Estonian government approves pension reform bill
The Estonian government on Thursday approved a pension reform bill that would make the pension system more flexible from 2021, change the formula for calculating pension size as well as tie the retirement age to average life expectancy beginning in 2027.
“It is a duty of the state to provide people with a feeling of security that they will be protected against poverty in old age,” Minister of Social Protection Kaia Iva (IRL) said in a press release. “While the size of wages that people earn differs, a pension must ensure sufficient income for low-income earners as well so that the poverty risk of low-income earners is not aggravated when they reach retirement age.”
Equally necessary is flexibility in order for Estonia to have enough workers, and for its elderly who do not wish to or cannot work full time to have opportunities for self-realization, Iva added.
According to the minister, Estonia will get a pension system consisting of a first pillar building more on solidarity, which will depend on the number of years worked, a second pillar depending on the size of the wage, and a third pillar based on the person’s voluntary contributions.
“A first pillar building more on solidarity requires that alongside it we have a second pillar depending on the size of one’s wages,” Iva said. “A greater link to the person’s own contribution will be preserved for future pensioners through the second pillar and, for those who wish, also through the voluntary funded pension,” the minister said.
The payment of pensions will become more flexible beginning on 2021, with people being given the opportunity to choose for themselves when they retire, as well as partially draw a pension or suspend pension payments without losing out financially in the end.
Ossinovski expects poverty significantly decreased in 2018
The transition from the current system to the new system, where the first pillar will depend exclusively on the number of years worked, will take place from 2021-2037, during which period the size of the first pillar of the old-age pension will depend on the number of years worked and the person’s wage half and half. Already accumulated insurance entitlements, or the portion of the first pillar which depends on the size of wage, will not be transformed into solidarity-based entitlements.

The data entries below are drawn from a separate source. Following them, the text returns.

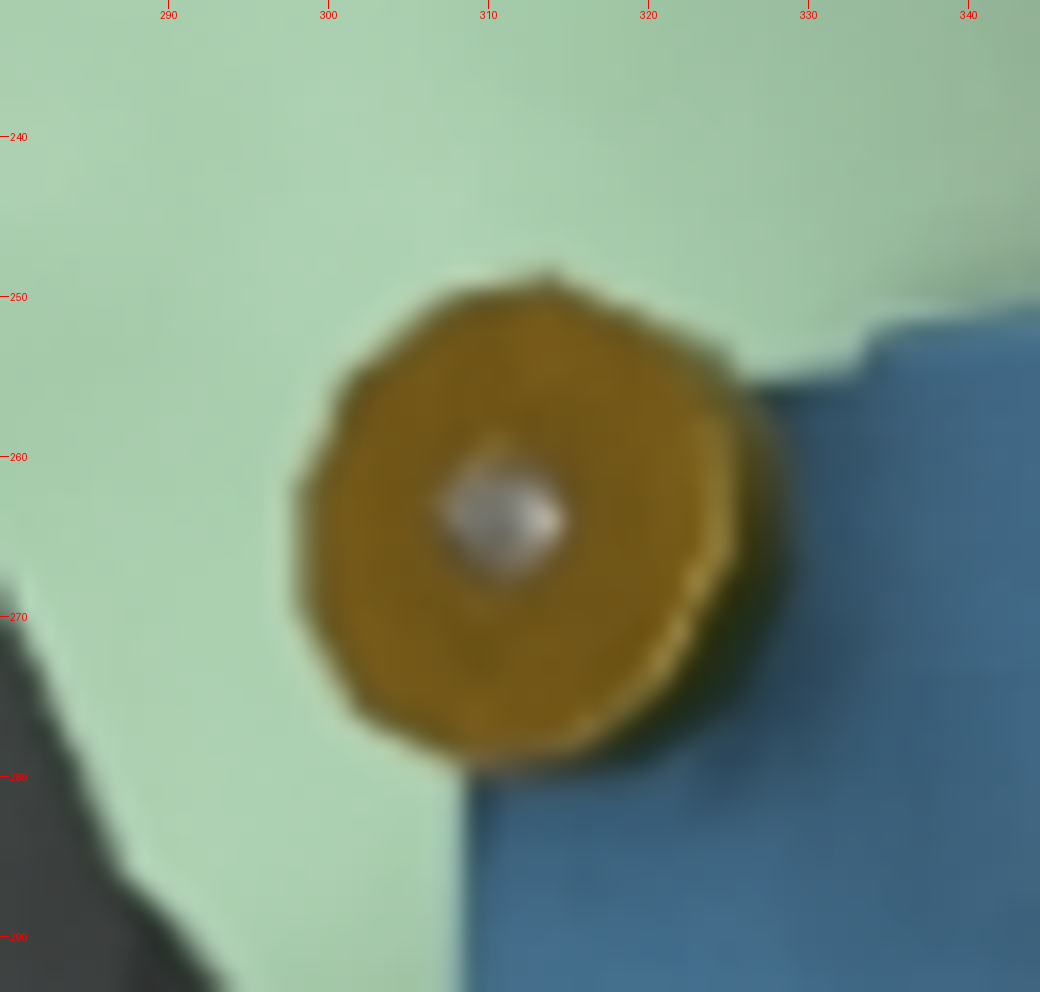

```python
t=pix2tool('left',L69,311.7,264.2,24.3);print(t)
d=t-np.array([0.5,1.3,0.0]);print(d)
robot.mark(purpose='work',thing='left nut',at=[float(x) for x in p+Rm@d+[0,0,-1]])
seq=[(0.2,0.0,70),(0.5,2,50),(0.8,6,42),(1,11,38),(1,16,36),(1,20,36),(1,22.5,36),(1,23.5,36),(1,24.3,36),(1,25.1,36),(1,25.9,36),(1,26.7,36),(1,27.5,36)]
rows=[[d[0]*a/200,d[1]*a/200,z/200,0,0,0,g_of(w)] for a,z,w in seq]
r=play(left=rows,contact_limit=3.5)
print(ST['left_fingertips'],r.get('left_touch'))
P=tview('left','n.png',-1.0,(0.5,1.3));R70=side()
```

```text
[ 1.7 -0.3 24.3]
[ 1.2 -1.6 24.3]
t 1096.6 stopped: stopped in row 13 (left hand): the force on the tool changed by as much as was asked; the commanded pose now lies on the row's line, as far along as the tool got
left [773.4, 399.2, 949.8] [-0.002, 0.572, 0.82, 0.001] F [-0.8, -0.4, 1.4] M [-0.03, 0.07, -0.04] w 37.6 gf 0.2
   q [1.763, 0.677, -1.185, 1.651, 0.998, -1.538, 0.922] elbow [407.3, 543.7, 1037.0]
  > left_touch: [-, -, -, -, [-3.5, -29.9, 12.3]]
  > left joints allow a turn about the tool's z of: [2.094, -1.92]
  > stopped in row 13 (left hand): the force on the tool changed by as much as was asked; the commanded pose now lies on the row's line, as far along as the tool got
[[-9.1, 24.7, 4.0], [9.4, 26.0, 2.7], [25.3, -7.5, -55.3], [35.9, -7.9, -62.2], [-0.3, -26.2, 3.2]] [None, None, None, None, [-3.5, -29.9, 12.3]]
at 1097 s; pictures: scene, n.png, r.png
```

From 2027, retirement age in Estonia will be pegged to average life expectancy to reflect changes in demographics and enable to pay pensions of similar size as now as population numbers decline. The opportunity to join the second pillar will also be reopened for those born between 1970 and 1982.
Changes to the national pension system have been in the works in Estonia since 2015, when a work group for the promotion of the sustainability of the state pension system was formed bringing together interest groups and different institutions of the state.
On Jan. 19, 2017, the Estonian government approved the principles of the pension reform and tasked the Ministry of Social Affairs and the Ministry of Finance with drawing up the relevant bill and submitting it to the government.
The changes to the pension formula do not affect already accumulated pension entitlements. The opportunity to flexibly use one’s pension, however, will become available to everyone.